Елизавета подумала, что по ее собственному поводу тоже много что предсказывали, но вслух ничего говорить не стала, только широко перекрестилась:
— Слава богу! Я искренне рада за сестру.
И мысленно добавила: может, тогда меня оставят в покое?
Вечером, размышляя над тем, сколь капризны Фортуна и судьба, она вдруг принялась писать прямо на стене:
Фортуна, жестоких ударов тьма,
Отчаяньем полнит разум.
И снова мой страшный удел — тюрьма,
Миллион обвинений сразу.
Кто казнь заслужил, тот ее не боится,
Беззлобный в оковах страдает в темнице.
Невинный в опале, преступник на воле,
У нас переменчивость ныне в фаворе.
Бог даст, и враги на себе испытают,
Все то, что сейчас для меня замышляют!
Сполна вкусив прелести заключения сначала в Тауэре, потом в Вудстоке, Елизавета мечтала только об одном: чтобы ей позволили вернуться в свое любимое имение в Хэтфилде и оставили в покое. И еще она поняла, что совсем не желает замуж. На свете был только один человек, которого она могла представить своим мужем, — Роберт Дадли. Но Елизавета даже не знала, где он теперь. Она боялась спрашивать у Бедингфилда, не желая навредить Роберту даже нечаянно. Опальная сестра королевы была опасна для прежних друзей и родственников. Недаром никто не вспоминал о Елизавете.

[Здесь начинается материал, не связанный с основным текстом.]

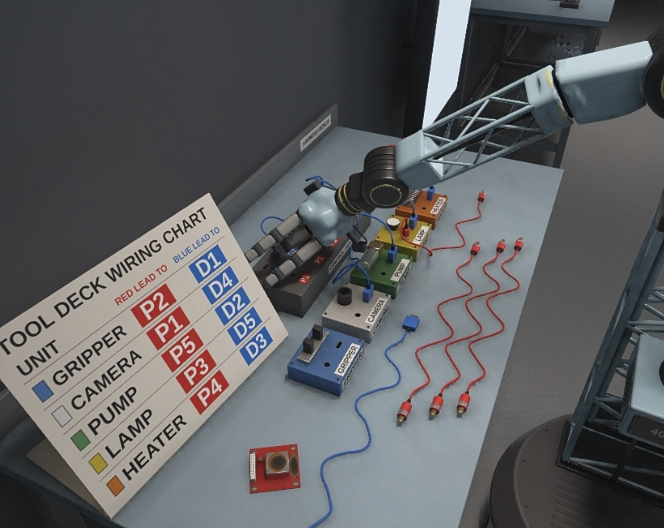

Она надеялась, что вспоминают, но Бедингфилд никого не допускает и письма тоже не передает. Так и было, упорно пытались писать Кэтрин и Парри, но, не получая ответа, быстро поняли, что леди в опасности и лучше ей не вредить. Изоляция была полной, а оттого очень тяжелой.
Оставалось только размышлять. О чем? Обо всем: о вопросах власти и взаимоотношениях людей, о том, ради чего и чем можно жертвовать, а когда не стоит, как поступила бы в том или ином случае она сама. Эти размышления повлияли на характер Елизаветы в немалой степени. Она не просто повзрослела, она стала не в пример мудрее, осознав цену жизни и смерти.
А еще Елизавета невольно сравнивала себя с Марией, но не из-за разницы в их положении, а пытаясь понять, как она сама поступила бы в том или ином случае. Вышла бы замуж за Филиппа? Он испанский принц, делать мужа еще и королем Англии значит попросту отдавать свою страну в руки испанцев. Те только и ждут такого подарка! Жена должна подчиняться мужу во всем, значит, английская королева должна подчиняться испанцу даже в ущерб интересам собственной страны? Получалось так.